Je suis un voyageur sans nom. Mon identité n’est qu’une illusion, mes paroles ne sont que des interprétations. Je ne suis rien ni personne, je ne suis qu’une part visible de l’invisible. Etranger à ce monde, je ne cherche pas à l’appartenir. Rien de ce monde ne m’est étranger. Je le redécouvre après chaque mort, avec des yeux renouvelés.
Je ne suis qu’un simple passager, de passage dans un monde qui se croit éternel. Inexistant car mort depuis un temps, je me déplace au gré du vent, l’esprit libre, le silence en mon être. Les vagues me touchent, me font perdre l’équilibre. Elles me foudroient, me font perdre la raison. Je ne suis qu’un membre de l’équipage. Les intempéries ne m’atteignent plus, le Capitaine vieille sur notre navire.
Je suis une part du silence, un composant du Tout. Vivant pour les morts, mort pour les vivants. Ma voix ne porte pas de son, ma voie n’a pas de destination. Je suis un muet dans un monde où la parole est d’or, je suis un parleur dans un monde sourd.

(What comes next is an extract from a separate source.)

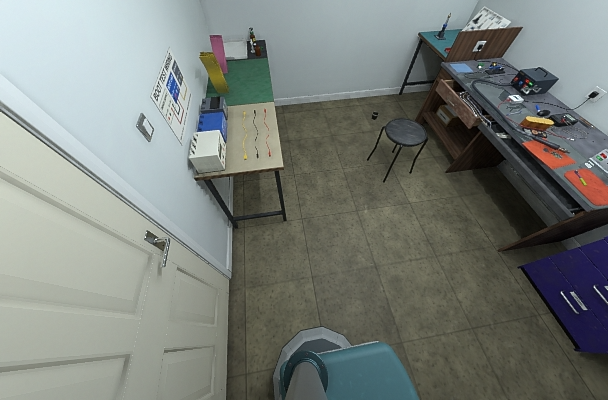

Mes murmures sont des cris étouffés. Ma parole est à peine audible, à peine compréhensible. Elle se dévoile et s’inscrit dans les coeurs ouverts. Elle n’a pas de poids en ce monde et ne cherche à en avoir. Silencieuse, elle est pourtant bien présente.
Je ne suis qu’un simple inconnu dont l’existence importe peu. Je ne me découvre qu’à travers les embûches qui se présentent à moi. Mes faiblesses font de moi un homme misérable que seul la rédemption pourrait arracher la culpabilité. C’est à travers les courants de la vie que je trouve raison de vivre et de poursuivre. Je suis inexistant aux yeux du monde et cela me convient. Je ne prends pas part aux combats de ce monde. Combattant de l’ombre, mon sabre demeure dans un sommeil latent. Ma seule existence se trouve à travers mes écrits.
Quatorzième texte issu de la série: « Le silence de Glencoe ».